Persoalan stunting masih menjadi fokus perhatian Pemerintah Kabupaten Bogor. Bupati Ade Yasin menargetkan angkanya turun menjadi menjadi 10 persen dari 850 ribu jumlah balita pada akhir tahun 2022. Rencana mencapai target tersebut adalah dengan melakukan sosialisasi dan edukasi untuk mengajak masyarakat hidup sehat. Pemerintah Kabupaten Bogor bersama Badan Kependudukan dan Keluarga Berencana Nasional (BKKBN) juga meluncurkan program Dapur Sehat Atasi Stunting (Dahsat). Program Dahsat ini diharapkan membentuk kampung berkualitas dengan tujuan mengedukasi masyarakat mengenai pentingnya gizi sejak mengandung hingga memiliki balita.

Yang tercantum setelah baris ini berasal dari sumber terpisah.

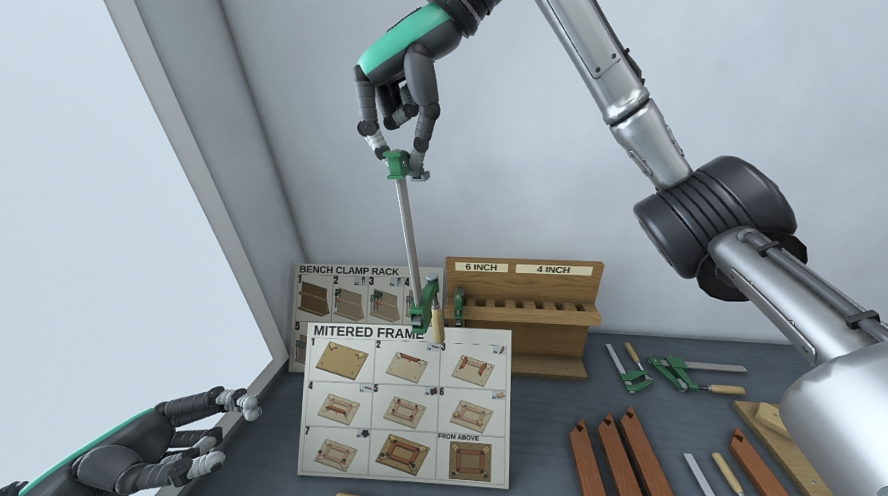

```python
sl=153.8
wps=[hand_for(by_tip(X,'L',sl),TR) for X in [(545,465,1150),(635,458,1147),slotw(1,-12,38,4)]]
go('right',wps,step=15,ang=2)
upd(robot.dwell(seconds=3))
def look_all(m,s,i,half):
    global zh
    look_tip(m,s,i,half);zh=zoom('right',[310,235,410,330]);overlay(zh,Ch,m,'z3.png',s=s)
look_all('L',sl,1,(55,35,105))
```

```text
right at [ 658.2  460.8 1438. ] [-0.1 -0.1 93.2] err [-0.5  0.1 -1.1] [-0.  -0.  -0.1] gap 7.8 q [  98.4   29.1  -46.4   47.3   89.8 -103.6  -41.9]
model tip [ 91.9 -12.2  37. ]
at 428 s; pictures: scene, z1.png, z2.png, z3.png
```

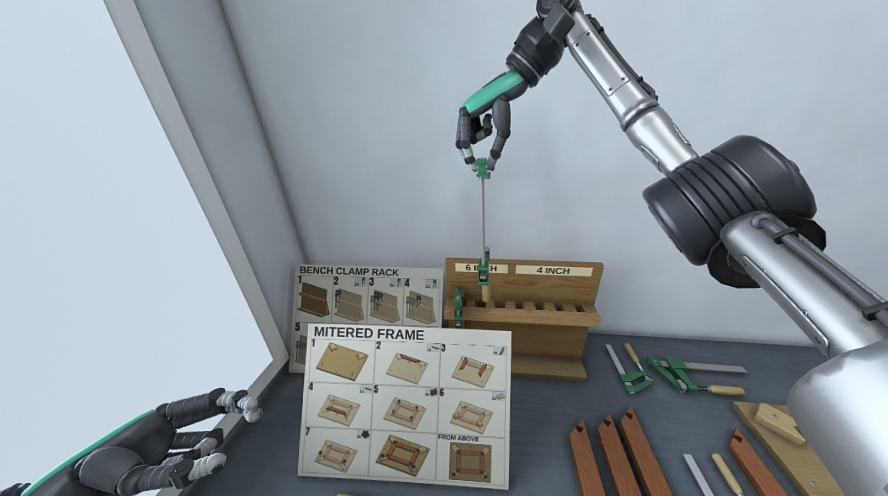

Penanggulangan stunting masih menjadi program prioritas Pemerintah Indonesia. Sebab, kasus stunting atau gagal tumbuh pada balita Indonesia masih belum menunjukkan perbaikan yang signifikan. Menurut Kepala BKKBN, Hasto Wardoyo, Indonesia menduduki urutan 108 dari 132 negara dengan stunting tertinggi secara internasional. Namun, progres berjalan sangat lambat dan penanganan yang dilakukan belum mampu mengentaskan persoalan.
Persoalan stunting sangat berkaitan dengan pemenuhan kebutuhan pokok masyarakat. Berbicara stunting bukan hanya tentang balita kurang gizi, tetapi kondisi keluarga Indonesia secara umum. Sebab, balita adalah bagian dari keluarga yang terdiri dari ayah dan ibu. Stunting adalah permasalahan kronis karena terkait ibu kekurangan gizi saat mengandung, pola asuh keluarga, sanitasi dan ketersediaan pangan dalam keluarga.

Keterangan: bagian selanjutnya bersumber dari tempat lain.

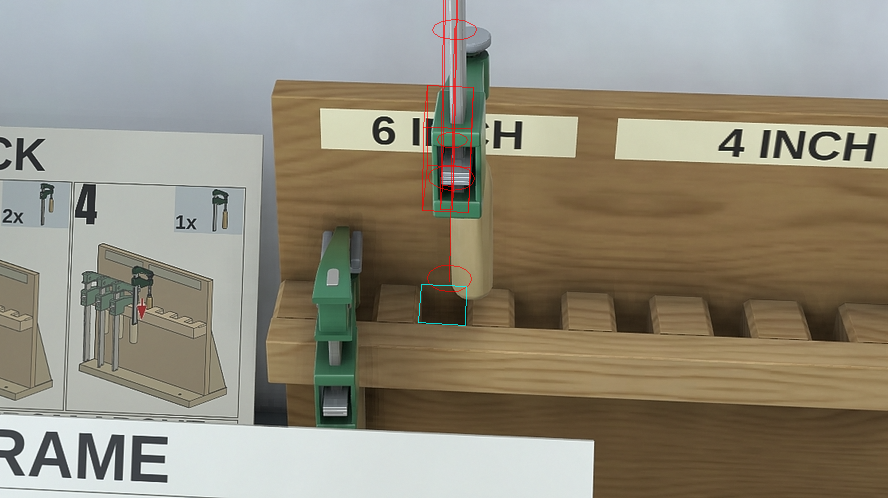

Masalah stunting tidak cukup diatasi dengan upaya praktis saja, seperti memberikan edukasi ke masyarakat atau memberikan makanan kepada balita gizi buruk. Harus ada upaya sistemis karena penyebab utama balita gizi buruk adalah ketidakmampuan keluarga menyediakan pangan bagi keluarganya. Upaya praktis sifatnya jangka pendek yang terkadang pelaksanaannya tidak tepat sasaran. Misalnya, memberikan makanan pada balita, tetapi tidak dimakan balita karena dimakan anggota keluarga yang lain. Sebab, kondisi keluarga miskin dan persediaan pangan kurang memadai dalam keluarga. Solusi praktis memang dibutuhkan, tetapi tidak tuntas.

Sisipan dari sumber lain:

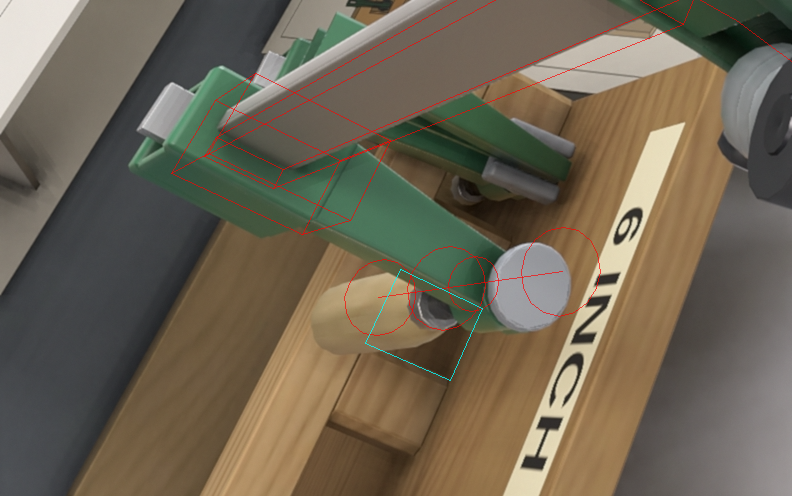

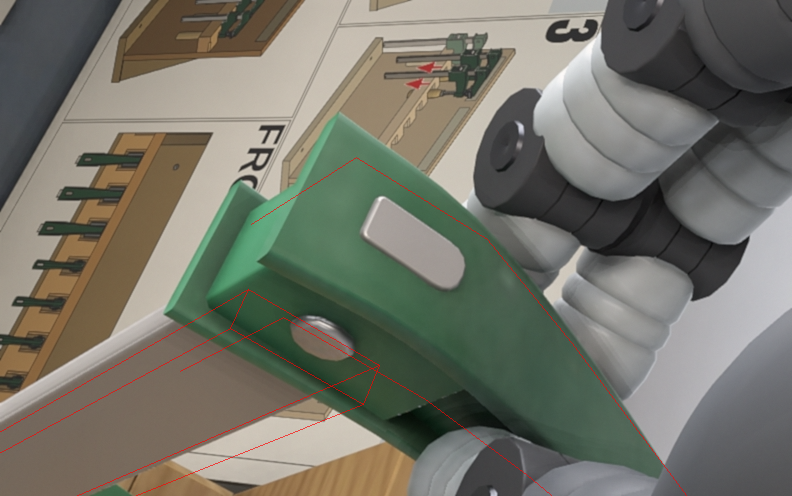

Artinya, stunting menjadi persoalan kompleks, bukan masalah per individu saja sehingga membutuhkan kebijakan yang pro rakyat. Pemerintah harus memberikan jaminan ketersediaan pangan pada seluruh masyarakat, termasuk balita atau anak. Sayangnya, saat ini masyarakat tidak bisa menjangkau pangan dan kesehatan dengan mudah. Kebijakan pemerintah dipengaruhi kaum kapitalis untuk kepentingan bisnis, bukan semata-mata kepentingan rakyat. Pemerintah mengurus rakyat dengan asas mendapatkan keuntungan bisnis atau menjadi instrumen bisnis. Peran negara hanya sebatas regulator yang mempertemukan kebutuhan pangan dan kesehatan rakyat dengan pihak swasta. Hasilnya, pangan dan kesehatan mahal dan sulit dijangkau masyarakat. Salah satu dampaknya adalah stunting pada balita
Persoalan stunting benar-benar bisa tuntas jika mekanisme negara mengurusi urusan rakyat menggunakan politik ekonomi Islam. Negara akan menjamin kebutuhan pokok (makanan) pada semua individu dengan biaya yang sangat murah. Khalifah mengambil keputusan politik dari hukum-hukum syara' dengan paradigma ri'ayah (melayani rakyat), bukan negara pedagang (korporatokrasi). Khilafah memiliki mekanisme tertentu dalam mengelola Sumber Daya Alam (SDA) sehingga pangan melimpah, rakyat tidak dibatasi ketersediaan pangannya, dan diberikan 3 kali sehari sebagaimana masa pemerintahan Islam Khalifah Umar bin Abdul Aziz.